The bags were packed and they were ready to go.

The house hunting had already begun and the dreams of living in sunny California while chasing the opportunity of a lifetime seemed unimaginable at first to Troy Elich.

But he was ready to try.

He colored his hair, ridding himself of a few gray strands that began to pop up. He whitened his teeth because, well, didn’t the stars in Hollywood have the most beautiful teeth?

He had already begun losing weight because the cameras always put on 10 pounds, or so they say.

This was his big break, an opportunity to become possibly the next generation’s best comedian, someone like George Carlin or maybe Steve Martin. Elich was musically inclined, just like Steve Martin, who’s banjo riffs we’re so blended into his routine.

Or maybe, as his agent told him, Elich could carve an acting career if he were talented enough and worked hard enough in his upcoming acting classes.

He knew what he had in Burgettstown, a small, knock-around place that offered him a simple and pressure-free life.

Mention his name around town – in fact, all you needed to say was, “Troy” – and most people would know who you were talking about.

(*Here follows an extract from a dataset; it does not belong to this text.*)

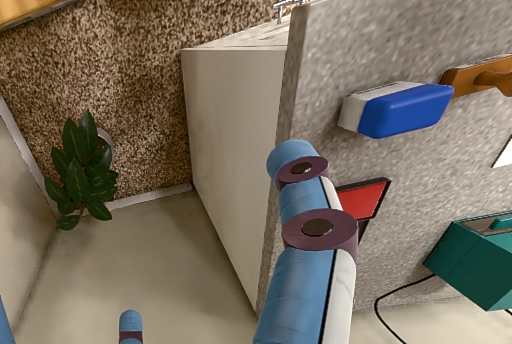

Sure, it would be hard to leave their friends but his wife, Jaclyn, and children, Sammy and Abby, were OK with leaving. Maybe they envisioned their father becoming a big star, or maybe even getting a star on the walk of fame someday.

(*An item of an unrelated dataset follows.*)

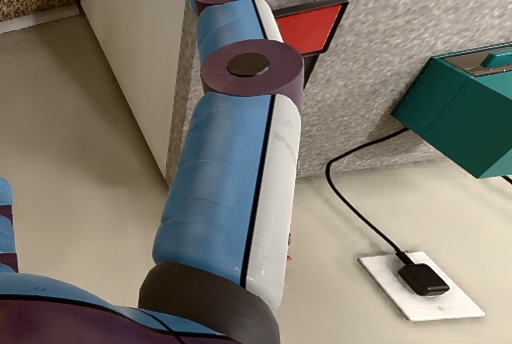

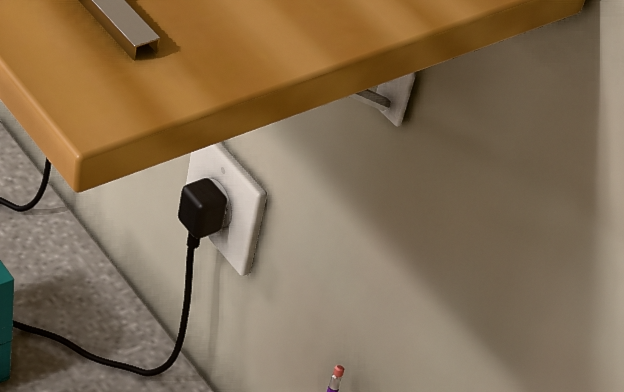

Or maybe it was something more simple, not having to shovel snow anymore, or having an entire ocean to play in for most of the year. That was all right with them.

Big breaks rarely come in this business. Just ask the tens of thousands who have had their dreams crushed in Hollywood.

Troy was in his 40s now, young at heart, but considered old for the glamorous style of California. An opportunity like this probably would never come again so this would be his turn to grab on, shake the tree and see what falls off.

Except ...

There was this small flame in the pit of his stomach, growing larger as the day to leave approached. By the time the suitcases were packed, it had burst into forest fire strength.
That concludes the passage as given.